Garcia-Alias, G., Barkhuysen S., Buckle, M. & Fawcett, J. W. Chondroitinase ABC treatment opens a window of opportunity for task-specific rehabilitation. Nat. Neurosci. 12, 1145–1151 (2009).

Credit: © iStockphoto.com/Feng Yu

Effective treatments for spinal cord injury (SCI) are sorely needed, as prognosis after injury is seldom positive—patients with SCI are usually left with profound disabilities. Regaining lost functions, such as conscious control of body parts, is the holy grail of current SCI research, but progress in this field remains slow. A study on the use of specific rehabilitation in combination with targeted spinal cord plasticity, however, demonstrates that marked improvements in motor function can be achieved.

Research into SCI is still at the experimental stage, which no doubt reflects the fact that SCI is a complex and difficult condition to treat. The endogenous processes that prevent the injured spinal cord from healing are still not fully understood. What is known is that after injury glial scar tissue forms around the injury site in the spinal cord, thereby inhibiting axon regeneration and functional recovery of the 'lost' neuronal connections. Chondroitin sulfate proteoglycans (CSPGs), which are constituents of perineuronal nets and have been shown to turn off plasticity at the end of the developmental critical periods, are also located in the glial scar. At this location CSPGs have been shown to be largely responsible for this inhibitory effect on axon regeneration, and counteraction of this inhibition is currently the focus of a number of research groups.
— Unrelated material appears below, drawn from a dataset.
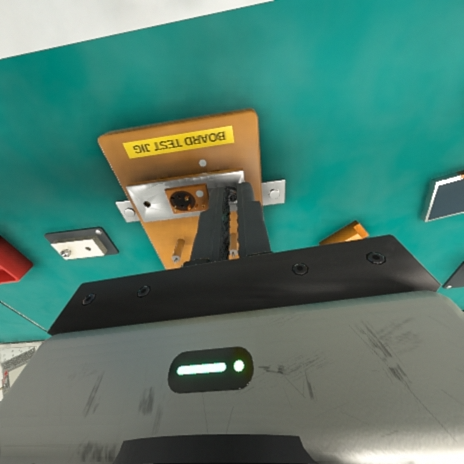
James Fawcett and colleagues at the University of Cambridge, UK have previously shown, in a rodent model of SCI, that digestion of these CSPGs increases axon regeneration in the glial scar, and that CSPG digestion is linked to a marked improvement in motor behavior. Spinal cord plasticity is believed to be involved in these improvements. The rodent spinal cord, however, is wired differently from that of humans, and it is not immediately obvious from these experiments whether the anti-CSPG treatment would work in humans with spinal cord injury. In an attempt to answer this question, Fawcett and colleagues have now focussed their research interests on spinal cord regeneration in the corticospinal tract (CST). The CST is a critical spinal pathway in humans, and is essential for controlling fine paw movements in rodents. Severing the CST in rats and treating these animals with chondroitinase ABC (an enzyme that digests CSPGs) evokes 'plasticity' in the form of profuse axon sprouting, but no appreciable recovery of forepaw function. “We reasoned that random CST connections [after injury] probably don't help very much,” explains Fawcett. “During development an initial period of exuberant [connectivity] is refined by behaviorally driven activity.” By recapitulating this process in the injured spinal cord, Fawcett and colleagues hoped to demonstrate that lost locomotor behavior could be regained.
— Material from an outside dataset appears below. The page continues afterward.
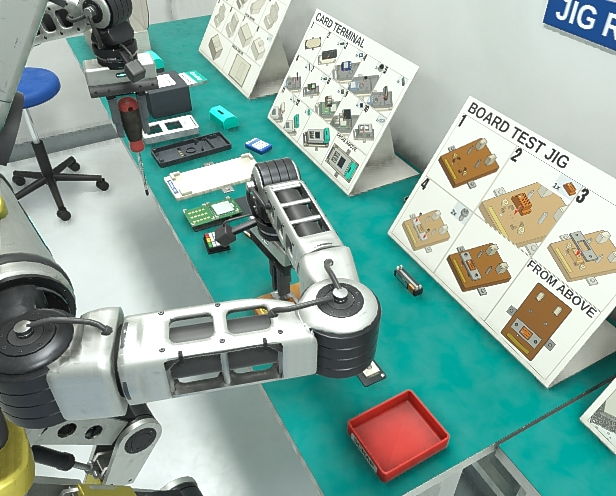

To achieve this aim, rodents with severed CSTs were given chondroitinase ABC in conjunction with behavior-specific rehabilitation. “The combination of plasticity-inducing chondroitinase with rehabilitation worked really well,” notes Fawcett. Training the animals to perform a skilled paw-reaching procedure—picking up seeds—for an hour a day led to a 70% recovery of skilled paw reaching in rats given chondroitinase ABC. By contrast, neither chondroitinase treatment nor rehabilitation worked alone, and animals receiving these therapies separately did not regain skilled paw-reaching abilities.

The authors also assessed whether the improvement in forepaw function was attributable to the specific behavior being performed or to a general increase in activity. Animals with CST lesions that were treated with chondroitinase and had general environment enrichment rehabilitation—climbing and running—had improved general locomotor function. Strikingly, however, recovery of forepaw function was not evident; in fact, as Fawcett notes “...this form of rehabilitation actually made rats worse at skilled reaching”.
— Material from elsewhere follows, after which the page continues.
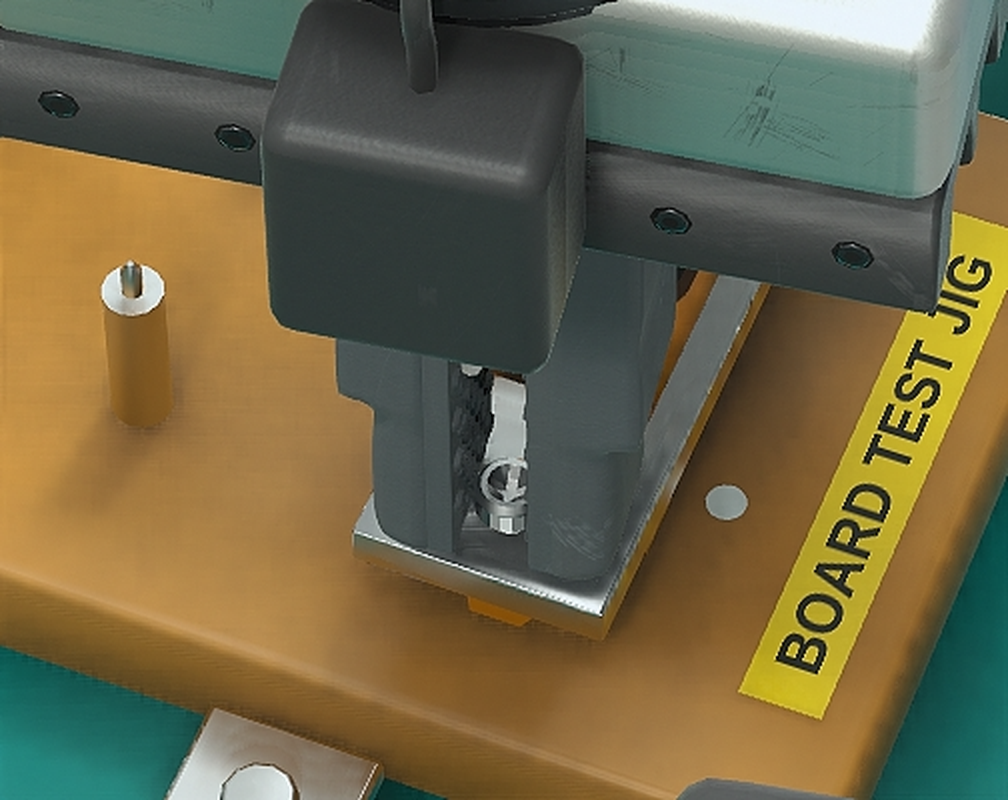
These findings have profound implications for how neurorehabilitation is conducted in general. “At present, patients after stroke [or] spinal cord injury ...struggle hard with rehabilitation, often with rather modest results...what we show is that when you reactivate plasticity, even rather locally in the spinal cord as we did, it is much easier for rehabilitation to effect changes in CNS circuitry,” explains Fawcett. In the future, Fawcett envisages that plasticity treatments could be used to open up a time window during which rehabilitation could be most effective in providing functional motor recovery. Effective SCI therapies that allow motor function to be regained would be a welcome achievement, given that patients with quadriplegia judge that regaining control over their arms and hands would increase their quality of life the most.